Liberati gli accessi a otto scuole l’assessore Colantonio: «Stiamo lavorando per ridurre al massimo problemi e disagi»
CHIETI. Il pericolo arriva dal ghiaccio. Strade, marciapiedi, tetti e cornicioni sono assediati da lastre spesse che minacciano soprattutto i passanti. Disagi e paure segnalati al centralino dei vigili del fuoco che ieri ha ricevuto oltre 250 chiamate per interventi di diverso genere.
Telefoni roventi nella caserma di via Masci dove tutte le squadre disponibili sono state dirottate nelle vie centrali e periferiche della città.
Al centralino dei pompieri sono arrivate richieste di intervento per rimuovere le enormi stalattiti di ghiaccio che penzolano dalle grondaie e dai tetti di case private e uffici.

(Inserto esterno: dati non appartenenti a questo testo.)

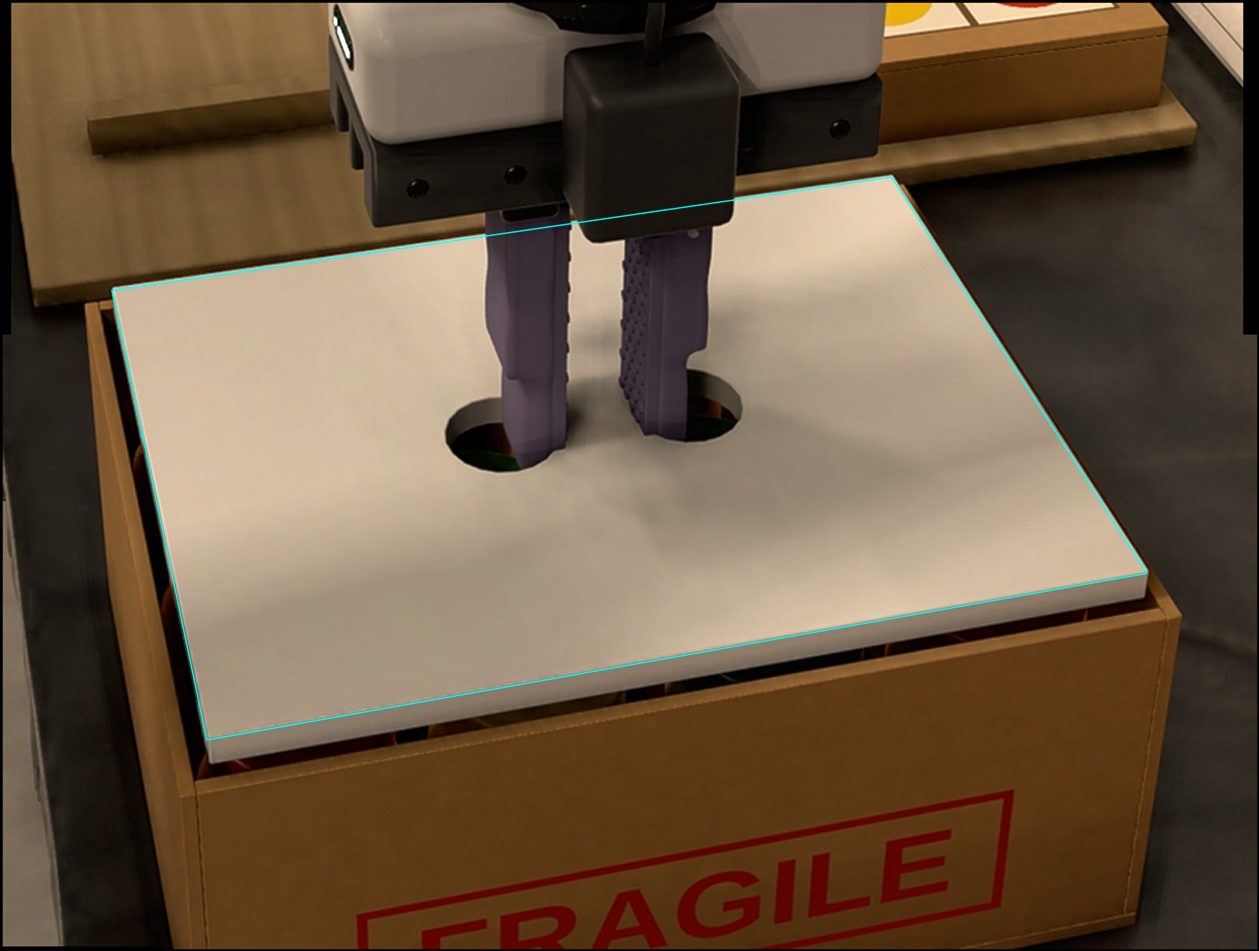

Le situazioni più allarmanti riguardano i quartieri periferici della città. A Madonna del Freddo e a Filippone, il pericolo «caduta ghiaccio» dalle sommità delle case è pressante considerato il numero delle segnalazioni ricevute dai pompieri.
LA VIABILITA’. Resta critica la viabilità, soprattutto sul colle, dove i cumuli di neve, spesso alti più di due metri e con un fronte che costeggia la maggior parte delle strade per tutta la loro lunghezza, impediscono ai mezzi di transitare senza intoppi. E la giornata di ieri si è guadagnata il bollino rosso in quanto a ingorghi e disagi.

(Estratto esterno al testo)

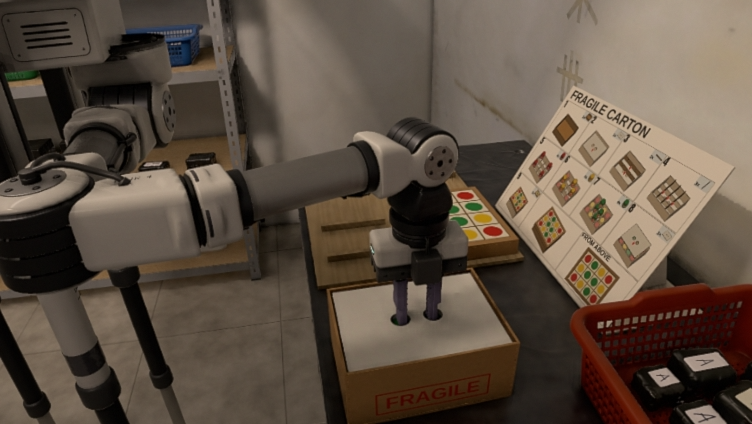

La circolazione delle auto, costretta a utilizzare corsie ridotte anche per colpa delle auto rimaste seppellite nella neve, trova grandi difficoltà da via Picena, via Camarra, via Federico Salomone fino ad arrivare a largo Cavallerizza. Percorso che accompagna gran parte dei mezzi pubblici al capolinea. Restano ancora chiuse le centralissime via Vezio Marcello e via Vicentini.
I MARCIAPIEDI. Le abbondanti nevicate dopo aver messo in ginocchio automobilisti e autisti dei mezzi pubblici ora mettono in serio pericolo i pedoni. Camminare sui marciapiedi è impossibile. «Non si capisce perché la neve sia stata solo spostata e non rimossa» lamenta un folto gruppo di residenti di via Salomone e di via Silvino Olivieri. Dove i marciapiedi sono invasi da montagne di neve.
«Chi ha necessità di muoversi a piedi rischia di essere investito dalle auto perché costretto a camminare in mezzo alla strada» proseguono i residenti «crediamo che anche i pedoni abbiano il diritto di muoversi per la città e senza rischiare la pelle. Le tonnellate di neve vanno caricate sui camion e scaricate altrove. Di certo non sui marciapiedi».
FERMATE DEI BUS. Problemi sono stati segnalati da molti cittadini anche sul fronte delle fermate dei bus che non sono state liberate da neve e ghiaccio. I pendolari sono costretti ad aspettare i mezzi sulla strada rischiando di essere investiti. In alcuni casi, come a Pietragrossa, invece, i cumuli sono talmente alti da nascondere i viaggiatori in attesa. In agguato, poi, ci sono sempre gli scivoloni sia per salire che per scendere dai mezzi pubblici.
LE SCUOLE. L’assessore ai Lavori pubblici Mario Colantonio fa sapere che gli edifici scolastici sono stati messi tutti in sicurezza. Rimossi i pericoli che arrivano dai tetti ieri si è spalato tutto il giorno per aprire varchi sui marciapiedi e per rendere quindi più agevole il ritorno a scuolo previsto per domani. «Abbiamo sistemato l’accesso a 8 scuole cittadine» annuncia «l’eccezionalità della precipitazione nevosa ha creato innegabili problemi che però stiamo risolvendo conn grande impegno e dispendio di energie».